For the symmetric key, you can approach this problem as a complete graph with order 1000. With the vertexes representing people and the edges representing the symmetric keys. Then each vertex would have degree 999 and, applying the Handshaking lemma, the number of edges would be:

$(1000 \times 999)/2 = 499500$

So they would need 499500 symmetric keys to have a secure communication between all of them.

For the asymmetric keys, each one would have 2 keys, so a total of 2000 keys.


Symmetric key encryption algorithm is used?

For symmetric, you need ${n \choose 2} = \frac{n \cdot (n-1)}{2}$ keys: Each pair of parties would need a single key that will be used to both encrypt and decrypt the message between the two parties.
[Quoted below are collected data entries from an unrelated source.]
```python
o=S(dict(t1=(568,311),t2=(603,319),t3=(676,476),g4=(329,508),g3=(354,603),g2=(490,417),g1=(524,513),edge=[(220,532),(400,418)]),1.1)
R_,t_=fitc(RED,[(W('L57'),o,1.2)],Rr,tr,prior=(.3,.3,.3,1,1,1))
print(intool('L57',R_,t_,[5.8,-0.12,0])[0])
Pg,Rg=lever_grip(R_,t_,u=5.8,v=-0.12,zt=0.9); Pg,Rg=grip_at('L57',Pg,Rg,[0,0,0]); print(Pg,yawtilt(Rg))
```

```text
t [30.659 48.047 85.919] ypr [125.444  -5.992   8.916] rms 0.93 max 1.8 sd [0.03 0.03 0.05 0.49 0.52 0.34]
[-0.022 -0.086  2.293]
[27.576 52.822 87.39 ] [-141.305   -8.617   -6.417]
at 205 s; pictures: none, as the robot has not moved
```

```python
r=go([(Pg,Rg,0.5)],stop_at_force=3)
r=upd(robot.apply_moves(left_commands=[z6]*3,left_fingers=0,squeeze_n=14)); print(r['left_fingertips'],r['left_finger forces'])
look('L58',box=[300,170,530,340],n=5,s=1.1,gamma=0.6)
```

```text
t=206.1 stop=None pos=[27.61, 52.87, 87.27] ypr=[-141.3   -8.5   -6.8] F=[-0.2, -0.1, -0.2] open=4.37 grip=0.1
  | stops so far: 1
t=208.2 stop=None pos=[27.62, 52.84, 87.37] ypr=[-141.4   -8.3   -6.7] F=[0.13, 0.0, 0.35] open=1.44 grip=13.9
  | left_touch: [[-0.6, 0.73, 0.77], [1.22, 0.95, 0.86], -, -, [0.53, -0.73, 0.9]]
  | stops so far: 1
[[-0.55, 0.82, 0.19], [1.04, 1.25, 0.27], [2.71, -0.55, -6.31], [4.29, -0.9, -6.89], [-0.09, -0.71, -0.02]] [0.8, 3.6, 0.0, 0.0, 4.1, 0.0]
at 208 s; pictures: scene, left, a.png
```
The number of pairs of parties is equal to the number of combinations to choose a pair of parties among $n$ parties: first you choose the first party - $n$ possibilities. Then, you are left with $n-1$ options to choose the next party. Once you've chosen the pair of parties, notice that you don't have any significance to the order of the parties in the pair, so you need to divide the number of possibilities by 2 to cancel out the order. Overall it's ${n \choose 2} = \frac{n \cdot (n-1)}{2}$.

Asymmetric key encryption algorithm is used?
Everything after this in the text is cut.